At two of the largest protests against police brutality Dec. 13, 10,000 in Washington, D.C., and more than 25,000 in New York, small provocative ultraleft groups put forward slogans that ran 100 percent counter to the aims of the protests and the overwhelming majority of participants. In New York, a group in the protest chanted, “What do we want, dead cops!” In D.C., some protesters involved in an attempt to take over the speakers platform carried signs that said, “‘Hands up don’t shoot’ didn’t work. Fists up, fight back.”

Such unchecked provocative conduct from within the protests — in the absence of a proletarian leadership strong enough to build a disciplined movement — created an atmosphere where a Brinsley could feel encouraged to act.

Protests spread after Garner’s killing

The July 17 attack on Garner was caught on tape and posted widely on the Internet, seen by millions.
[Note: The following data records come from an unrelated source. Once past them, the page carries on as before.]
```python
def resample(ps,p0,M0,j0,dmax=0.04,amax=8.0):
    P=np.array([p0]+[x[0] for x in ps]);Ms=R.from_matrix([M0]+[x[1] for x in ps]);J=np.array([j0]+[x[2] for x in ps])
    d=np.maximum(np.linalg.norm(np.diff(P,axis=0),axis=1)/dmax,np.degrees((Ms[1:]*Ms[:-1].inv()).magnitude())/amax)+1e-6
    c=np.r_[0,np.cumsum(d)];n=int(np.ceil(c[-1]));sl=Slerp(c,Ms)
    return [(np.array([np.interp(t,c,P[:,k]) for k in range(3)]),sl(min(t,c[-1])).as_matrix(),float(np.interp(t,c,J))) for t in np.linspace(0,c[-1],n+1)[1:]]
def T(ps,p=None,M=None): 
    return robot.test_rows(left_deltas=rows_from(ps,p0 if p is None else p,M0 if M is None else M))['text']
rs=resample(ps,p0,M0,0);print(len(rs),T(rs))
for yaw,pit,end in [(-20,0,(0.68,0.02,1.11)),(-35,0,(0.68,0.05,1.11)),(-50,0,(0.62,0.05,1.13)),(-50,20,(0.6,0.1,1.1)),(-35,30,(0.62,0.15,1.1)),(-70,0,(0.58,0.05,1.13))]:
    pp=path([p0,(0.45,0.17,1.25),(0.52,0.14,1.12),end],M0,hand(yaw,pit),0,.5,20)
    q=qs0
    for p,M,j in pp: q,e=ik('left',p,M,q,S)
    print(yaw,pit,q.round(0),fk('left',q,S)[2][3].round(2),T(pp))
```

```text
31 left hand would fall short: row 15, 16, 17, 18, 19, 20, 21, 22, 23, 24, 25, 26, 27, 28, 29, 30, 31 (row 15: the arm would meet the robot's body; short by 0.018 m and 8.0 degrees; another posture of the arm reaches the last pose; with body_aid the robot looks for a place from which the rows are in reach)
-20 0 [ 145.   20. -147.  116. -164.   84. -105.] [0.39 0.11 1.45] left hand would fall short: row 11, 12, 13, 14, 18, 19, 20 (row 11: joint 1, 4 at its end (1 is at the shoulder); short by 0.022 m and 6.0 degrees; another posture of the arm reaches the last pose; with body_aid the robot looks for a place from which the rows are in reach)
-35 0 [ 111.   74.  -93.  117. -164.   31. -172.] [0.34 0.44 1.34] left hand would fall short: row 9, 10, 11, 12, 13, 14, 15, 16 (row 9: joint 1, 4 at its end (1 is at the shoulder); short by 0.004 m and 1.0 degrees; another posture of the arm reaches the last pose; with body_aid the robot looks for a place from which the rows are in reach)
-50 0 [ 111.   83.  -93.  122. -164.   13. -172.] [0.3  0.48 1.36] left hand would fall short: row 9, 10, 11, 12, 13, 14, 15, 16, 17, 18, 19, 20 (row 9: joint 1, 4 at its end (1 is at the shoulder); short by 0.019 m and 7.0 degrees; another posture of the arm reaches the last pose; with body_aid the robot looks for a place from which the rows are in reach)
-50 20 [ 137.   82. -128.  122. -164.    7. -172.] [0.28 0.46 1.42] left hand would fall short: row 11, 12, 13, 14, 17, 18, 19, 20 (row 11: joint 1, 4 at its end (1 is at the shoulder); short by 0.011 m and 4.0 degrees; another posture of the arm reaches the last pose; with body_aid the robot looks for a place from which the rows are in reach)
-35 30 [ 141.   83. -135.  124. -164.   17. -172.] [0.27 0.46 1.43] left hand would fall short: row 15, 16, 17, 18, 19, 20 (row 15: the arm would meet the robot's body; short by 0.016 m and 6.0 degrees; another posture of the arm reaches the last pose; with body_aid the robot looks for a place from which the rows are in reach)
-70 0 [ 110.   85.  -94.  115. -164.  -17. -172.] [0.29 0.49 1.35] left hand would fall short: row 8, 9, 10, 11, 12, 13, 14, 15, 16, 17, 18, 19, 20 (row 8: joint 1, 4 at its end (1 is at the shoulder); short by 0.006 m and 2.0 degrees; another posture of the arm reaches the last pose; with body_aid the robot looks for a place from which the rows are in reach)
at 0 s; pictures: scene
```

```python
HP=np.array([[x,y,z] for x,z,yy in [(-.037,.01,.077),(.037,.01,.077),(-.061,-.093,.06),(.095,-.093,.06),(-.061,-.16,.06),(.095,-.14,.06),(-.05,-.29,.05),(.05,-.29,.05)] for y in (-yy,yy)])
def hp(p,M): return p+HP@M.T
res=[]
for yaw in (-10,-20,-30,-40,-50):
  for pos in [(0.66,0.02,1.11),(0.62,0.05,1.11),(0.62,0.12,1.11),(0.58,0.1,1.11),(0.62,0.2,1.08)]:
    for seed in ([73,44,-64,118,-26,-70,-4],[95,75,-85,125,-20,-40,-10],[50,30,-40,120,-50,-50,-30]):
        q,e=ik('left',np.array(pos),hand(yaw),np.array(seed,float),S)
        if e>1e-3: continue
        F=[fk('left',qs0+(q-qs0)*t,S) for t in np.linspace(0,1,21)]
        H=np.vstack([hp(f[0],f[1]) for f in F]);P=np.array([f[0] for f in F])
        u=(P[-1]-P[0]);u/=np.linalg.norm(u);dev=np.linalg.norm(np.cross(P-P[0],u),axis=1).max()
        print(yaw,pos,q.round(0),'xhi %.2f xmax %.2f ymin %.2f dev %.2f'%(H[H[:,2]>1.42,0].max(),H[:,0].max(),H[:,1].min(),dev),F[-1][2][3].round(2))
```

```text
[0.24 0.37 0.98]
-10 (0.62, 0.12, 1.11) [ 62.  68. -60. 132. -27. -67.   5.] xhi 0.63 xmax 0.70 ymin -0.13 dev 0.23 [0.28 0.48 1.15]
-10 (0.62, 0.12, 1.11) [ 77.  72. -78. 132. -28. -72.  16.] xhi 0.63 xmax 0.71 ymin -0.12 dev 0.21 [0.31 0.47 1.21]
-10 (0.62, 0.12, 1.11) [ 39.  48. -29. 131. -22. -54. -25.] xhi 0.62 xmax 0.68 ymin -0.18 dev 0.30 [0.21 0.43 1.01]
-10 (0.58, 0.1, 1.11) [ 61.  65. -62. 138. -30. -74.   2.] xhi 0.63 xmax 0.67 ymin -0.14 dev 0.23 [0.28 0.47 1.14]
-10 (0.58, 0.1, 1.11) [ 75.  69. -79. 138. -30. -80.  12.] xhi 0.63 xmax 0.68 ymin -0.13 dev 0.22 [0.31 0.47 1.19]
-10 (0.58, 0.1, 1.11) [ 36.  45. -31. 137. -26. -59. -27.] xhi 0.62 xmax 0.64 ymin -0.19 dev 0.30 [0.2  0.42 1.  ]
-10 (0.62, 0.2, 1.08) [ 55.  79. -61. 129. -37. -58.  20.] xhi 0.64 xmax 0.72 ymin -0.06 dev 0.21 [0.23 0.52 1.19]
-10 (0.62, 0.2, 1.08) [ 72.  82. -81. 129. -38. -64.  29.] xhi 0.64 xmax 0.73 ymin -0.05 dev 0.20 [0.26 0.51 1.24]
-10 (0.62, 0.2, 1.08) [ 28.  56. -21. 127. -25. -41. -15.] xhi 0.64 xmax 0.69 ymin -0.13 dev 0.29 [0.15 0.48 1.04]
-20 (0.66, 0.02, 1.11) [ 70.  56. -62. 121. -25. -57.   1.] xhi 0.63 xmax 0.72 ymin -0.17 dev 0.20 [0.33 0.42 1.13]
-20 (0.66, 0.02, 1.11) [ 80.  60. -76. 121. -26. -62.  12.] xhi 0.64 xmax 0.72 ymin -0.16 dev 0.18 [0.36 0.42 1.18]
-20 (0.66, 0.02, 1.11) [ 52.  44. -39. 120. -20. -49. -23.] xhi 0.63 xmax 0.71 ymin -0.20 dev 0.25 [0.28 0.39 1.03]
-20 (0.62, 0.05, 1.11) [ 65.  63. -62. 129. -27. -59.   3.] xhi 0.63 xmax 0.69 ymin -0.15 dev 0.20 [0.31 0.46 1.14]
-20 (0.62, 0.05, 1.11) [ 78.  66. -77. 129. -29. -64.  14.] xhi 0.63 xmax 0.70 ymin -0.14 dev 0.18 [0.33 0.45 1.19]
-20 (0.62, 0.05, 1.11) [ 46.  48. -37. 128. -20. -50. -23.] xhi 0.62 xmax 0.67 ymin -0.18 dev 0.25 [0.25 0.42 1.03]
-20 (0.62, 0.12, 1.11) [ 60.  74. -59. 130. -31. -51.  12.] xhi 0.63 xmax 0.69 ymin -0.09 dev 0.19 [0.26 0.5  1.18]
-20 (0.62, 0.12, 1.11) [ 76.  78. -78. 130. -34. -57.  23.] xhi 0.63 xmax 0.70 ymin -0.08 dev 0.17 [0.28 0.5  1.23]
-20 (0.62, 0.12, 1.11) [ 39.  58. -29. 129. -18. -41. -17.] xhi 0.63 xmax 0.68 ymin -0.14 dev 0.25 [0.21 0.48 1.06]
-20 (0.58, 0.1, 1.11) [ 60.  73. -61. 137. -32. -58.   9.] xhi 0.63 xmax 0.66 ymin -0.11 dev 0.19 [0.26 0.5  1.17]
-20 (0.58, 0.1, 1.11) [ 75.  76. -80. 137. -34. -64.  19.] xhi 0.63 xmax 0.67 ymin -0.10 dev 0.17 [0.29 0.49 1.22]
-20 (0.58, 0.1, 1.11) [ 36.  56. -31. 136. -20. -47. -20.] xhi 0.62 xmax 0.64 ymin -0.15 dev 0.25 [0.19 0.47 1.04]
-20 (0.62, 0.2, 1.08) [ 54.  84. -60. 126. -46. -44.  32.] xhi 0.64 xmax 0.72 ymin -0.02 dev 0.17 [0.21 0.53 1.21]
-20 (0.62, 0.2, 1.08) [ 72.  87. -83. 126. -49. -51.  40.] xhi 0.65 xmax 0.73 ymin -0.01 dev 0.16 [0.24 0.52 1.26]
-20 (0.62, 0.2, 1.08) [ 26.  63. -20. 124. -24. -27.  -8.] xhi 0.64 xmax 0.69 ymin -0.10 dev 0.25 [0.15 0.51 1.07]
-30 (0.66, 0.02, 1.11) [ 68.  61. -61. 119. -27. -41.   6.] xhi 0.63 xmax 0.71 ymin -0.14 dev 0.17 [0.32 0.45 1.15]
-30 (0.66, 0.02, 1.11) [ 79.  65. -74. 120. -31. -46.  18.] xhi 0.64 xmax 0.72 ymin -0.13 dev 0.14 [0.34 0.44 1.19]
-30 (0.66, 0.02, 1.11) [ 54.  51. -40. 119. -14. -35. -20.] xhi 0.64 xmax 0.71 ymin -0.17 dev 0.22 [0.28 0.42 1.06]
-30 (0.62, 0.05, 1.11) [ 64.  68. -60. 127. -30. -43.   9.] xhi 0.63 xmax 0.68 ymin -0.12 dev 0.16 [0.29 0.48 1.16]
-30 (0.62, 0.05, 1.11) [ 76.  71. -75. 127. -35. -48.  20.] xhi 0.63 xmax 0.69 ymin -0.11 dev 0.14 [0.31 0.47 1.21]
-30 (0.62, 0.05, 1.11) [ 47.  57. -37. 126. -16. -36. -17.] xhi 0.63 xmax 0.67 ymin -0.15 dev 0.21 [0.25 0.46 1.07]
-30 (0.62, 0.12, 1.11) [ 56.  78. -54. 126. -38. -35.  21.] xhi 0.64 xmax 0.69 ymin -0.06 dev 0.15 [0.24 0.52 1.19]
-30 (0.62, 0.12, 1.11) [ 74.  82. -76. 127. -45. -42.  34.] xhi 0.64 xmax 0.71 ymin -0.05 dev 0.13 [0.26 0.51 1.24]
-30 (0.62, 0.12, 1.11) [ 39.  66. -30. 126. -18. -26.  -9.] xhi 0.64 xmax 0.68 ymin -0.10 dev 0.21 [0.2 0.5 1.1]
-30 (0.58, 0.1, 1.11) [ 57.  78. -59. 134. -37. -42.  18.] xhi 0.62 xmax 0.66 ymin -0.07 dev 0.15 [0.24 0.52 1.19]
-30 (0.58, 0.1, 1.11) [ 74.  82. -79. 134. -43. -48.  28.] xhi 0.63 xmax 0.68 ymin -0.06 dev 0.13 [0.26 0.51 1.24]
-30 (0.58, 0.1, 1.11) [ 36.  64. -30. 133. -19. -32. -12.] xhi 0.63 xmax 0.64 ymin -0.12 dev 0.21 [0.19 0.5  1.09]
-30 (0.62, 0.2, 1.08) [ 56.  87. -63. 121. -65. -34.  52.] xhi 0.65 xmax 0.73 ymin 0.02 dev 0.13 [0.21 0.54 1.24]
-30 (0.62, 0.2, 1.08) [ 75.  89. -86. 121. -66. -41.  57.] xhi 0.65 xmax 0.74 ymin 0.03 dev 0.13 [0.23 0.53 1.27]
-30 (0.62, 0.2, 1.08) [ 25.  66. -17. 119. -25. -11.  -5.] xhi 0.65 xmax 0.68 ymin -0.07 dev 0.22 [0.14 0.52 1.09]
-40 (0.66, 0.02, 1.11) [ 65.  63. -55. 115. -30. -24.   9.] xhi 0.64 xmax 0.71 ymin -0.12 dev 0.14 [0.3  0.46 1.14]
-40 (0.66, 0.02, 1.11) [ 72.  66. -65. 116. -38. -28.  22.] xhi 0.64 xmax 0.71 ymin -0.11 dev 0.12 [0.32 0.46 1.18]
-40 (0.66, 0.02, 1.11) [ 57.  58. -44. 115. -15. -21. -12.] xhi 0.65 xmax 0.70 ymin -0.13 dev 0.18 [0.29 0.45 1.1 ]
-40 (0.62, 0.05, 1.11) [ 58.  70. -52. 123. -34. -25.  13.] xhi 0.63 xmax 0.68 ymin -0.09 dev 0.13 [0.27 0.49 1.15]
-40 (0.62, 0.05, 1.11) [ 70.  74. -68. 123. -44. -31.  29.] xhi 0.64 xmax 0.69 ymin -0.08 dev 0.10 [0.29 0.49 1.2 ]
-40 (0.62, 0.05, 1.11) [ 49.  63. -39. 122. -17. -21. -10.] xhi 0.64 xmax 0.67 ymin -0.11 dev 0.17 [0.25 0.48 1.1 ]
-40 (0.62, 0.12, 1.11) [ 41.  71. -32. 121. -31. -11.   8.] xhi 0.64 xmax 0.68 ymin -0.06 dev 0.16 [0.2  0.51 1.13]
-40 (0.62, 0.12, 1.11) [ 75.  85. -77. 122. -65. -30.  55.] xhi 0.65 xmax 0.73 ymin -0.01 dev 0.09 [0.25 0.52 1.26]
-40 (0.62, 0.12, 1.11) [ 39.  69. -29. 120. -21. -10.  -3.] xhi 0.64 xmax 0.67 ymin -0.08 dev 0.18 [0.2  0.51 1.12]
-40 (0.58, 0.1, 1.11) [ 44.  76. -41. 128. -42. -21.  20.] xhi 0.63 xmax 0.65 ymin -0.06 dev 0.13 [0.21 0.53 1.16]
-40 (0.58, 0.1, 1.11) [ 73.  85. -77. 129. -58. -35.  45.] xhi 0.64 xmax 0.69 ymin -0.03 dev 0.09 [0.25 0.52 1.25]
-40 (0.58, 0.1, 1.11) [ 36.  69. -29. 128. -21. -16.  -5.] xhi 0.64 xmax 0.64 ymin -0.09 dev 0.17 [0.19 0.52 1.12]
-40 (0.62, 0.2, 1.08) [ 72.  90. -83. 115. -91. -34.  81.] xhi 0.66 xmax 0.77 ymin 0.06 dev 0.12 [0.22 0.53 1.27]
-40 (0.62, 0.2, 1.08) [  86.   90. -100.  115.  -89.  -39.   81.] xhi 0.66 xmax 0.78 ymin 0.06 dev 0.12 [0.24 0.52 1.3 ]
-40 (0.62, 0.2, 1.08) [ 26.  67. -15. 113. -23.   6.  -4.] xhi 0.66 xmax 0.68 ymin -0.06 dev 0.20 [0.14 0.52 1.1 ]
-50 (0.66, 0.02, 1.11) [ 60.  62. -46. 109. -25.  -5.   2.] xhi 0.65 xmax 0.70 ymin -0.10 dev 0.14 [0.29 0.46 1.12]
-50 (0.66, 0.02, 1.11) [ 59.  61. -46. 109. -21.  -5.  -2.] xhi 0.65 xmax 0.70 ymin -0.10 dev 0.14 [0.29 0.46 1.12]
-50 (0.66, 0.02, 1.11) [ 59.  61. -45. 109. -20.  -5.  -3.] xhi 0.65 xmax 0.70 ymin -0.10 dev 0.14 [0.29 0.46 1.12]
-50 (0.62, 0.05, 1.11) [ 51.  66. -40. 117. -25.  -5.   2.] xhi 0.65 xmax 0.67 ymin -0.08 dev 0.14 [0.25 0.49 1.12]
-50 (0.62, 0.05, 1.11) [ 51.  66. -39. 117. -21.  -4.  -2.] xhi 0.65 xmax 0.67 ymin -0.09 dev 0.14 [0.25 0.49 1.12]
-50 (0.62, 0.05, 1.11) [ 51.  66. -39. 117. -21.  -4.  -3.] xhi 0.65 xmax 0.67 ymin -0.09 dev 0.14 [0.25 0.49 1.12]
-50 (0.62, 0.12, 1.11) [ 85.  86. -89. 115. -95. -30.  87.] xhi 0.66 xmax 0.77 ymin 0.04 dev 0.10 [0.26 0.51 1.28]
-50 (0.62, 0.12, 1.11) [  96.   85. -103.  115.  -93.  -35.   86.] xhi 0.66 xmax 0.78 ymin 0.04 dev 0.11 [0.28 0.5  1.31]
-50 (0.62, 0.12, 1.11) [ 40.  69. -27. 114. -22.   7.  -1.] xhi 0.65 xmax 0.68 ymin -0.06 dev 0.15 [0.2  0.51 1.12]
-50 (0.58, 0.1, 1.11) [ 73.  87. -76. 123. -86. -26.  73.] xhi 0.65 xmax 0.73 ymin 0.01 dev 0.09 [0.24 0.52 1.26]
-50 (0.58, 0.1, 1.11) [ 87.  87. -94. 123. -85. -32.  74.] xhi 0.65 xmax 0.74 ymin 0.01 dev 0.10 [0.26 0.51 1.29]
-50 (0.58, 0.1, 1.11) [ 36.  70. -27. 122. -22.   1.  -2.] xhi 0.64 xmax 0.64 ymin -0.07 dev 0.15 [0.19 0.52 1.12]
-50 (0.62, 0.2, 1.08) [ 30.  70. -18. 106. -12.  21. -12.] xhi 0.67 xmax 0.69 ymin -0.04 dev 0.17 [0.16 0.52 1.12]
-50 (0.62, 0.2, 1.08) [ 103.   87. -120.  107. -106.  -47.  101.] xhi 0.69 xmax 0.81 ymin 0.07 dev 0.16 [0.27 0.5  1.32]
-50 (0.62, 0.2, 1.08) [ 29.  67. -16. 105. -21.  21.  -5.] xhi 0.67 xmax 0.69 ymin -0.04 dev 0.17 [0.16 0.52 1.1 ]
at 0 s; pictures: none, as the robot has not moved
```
Garner did nothing to provoke the attack and can be heard saying “I can’t breathe” 11 times while undercover cop Daniel Pantaleo applied a chokehold and his fellow officers piled on Garner’s back.

The Dec. 3 grand jury decision not to indict Pantaleo fueled even larger and broader protest actions. “After Michael Brown was killed there was a lot of ‘he said, she said,’ over what happened,” Brooklyn resident Ferrell noted. “But with Garner, it was all on tape, there was no question at all.”

NYPD rules ban chokeholds that prevent breathing, but don’t explicitly bar those that compress the carotid arteries, like the one used by Pantaleo in the assault on Garner. Despite the “ban,” the chokehold is standard operating procedure for New York police — and for cops across the country. According to a city government report, the use of the hold is going up. Police magazine wrote in its Jan. 30, 2014, issue that the goal of the widely used “carotid restraint” is to render the person being arrested unconscious in 7 to 10 seconds to make it easier for cops to put on handcuffs.

Cops and their apologists argue that use of such chokeholds — like the use of Tasers — are progressive reforms that prevent deaths, allowing cops to bring suspects under control instead of shooting them dead. These methods protect both the cops who use them and those they subdue, they say, but “unfortunately” sometimes kill people.

The fact is Pantaleo and the cops who assisted him were acting like all cops are trained and conditioned to act, to “protect and serve” the interests of the propertied rulers and to make sure working people know their “place.”

Cops, politicians seize opportunity

The cops and their supporters seized on the killing of Ramos and Liu to slander the entire protest movement, charging that by criticizing the cops, they opened the door to the cops’ deaths.

Mayor de Blasio called for a moratorium on protests against the killing of Garner, at least until after the two officers were buried. When the next protest did take place, the New York Daily News — which had editorialized for the indictment of Pantaleo — ran a banner front-page headline telling marchers “Have You No Shame?”

The New York Post went to town on de Blasio, claiming that an earlier statement to ABC’s “This Week” about telling his son, who is Black, that he needs to be careful when stopped by the police because of his race encouraged attacks on cops by protesters.

Thousands of cops turned their backs on the mayor when he spoke at Ramos’ funeral Dec. 27 and again at Liu’s funeral Jan. 4. “I did turn my back out of disgust on how the country feels about cops,” an NYPD lieutenant told the Wall Street Journal after Liu’s funeral.

According to the Post, the cops also staged a “virtual work stoppage” resulting in a 66 percent drop in arrests since the shootings and a more than 90 percent drop in parking tickets.

While the protests against police brutality have subsided for now, the cops will continue to act as the propertied rulers demand: to treat working people as an outlaw class that must be kept in check. Police brutality is part of their program and more beatings and killings are inevitable.

As workers continue to come together to fight against the relentless attacks of the bosses and their government, they will construct a leadership capable of restraining ultraleft disruption and taking on cop brutality and killings as they transform themselves on the road to overthrowing capitalist rule.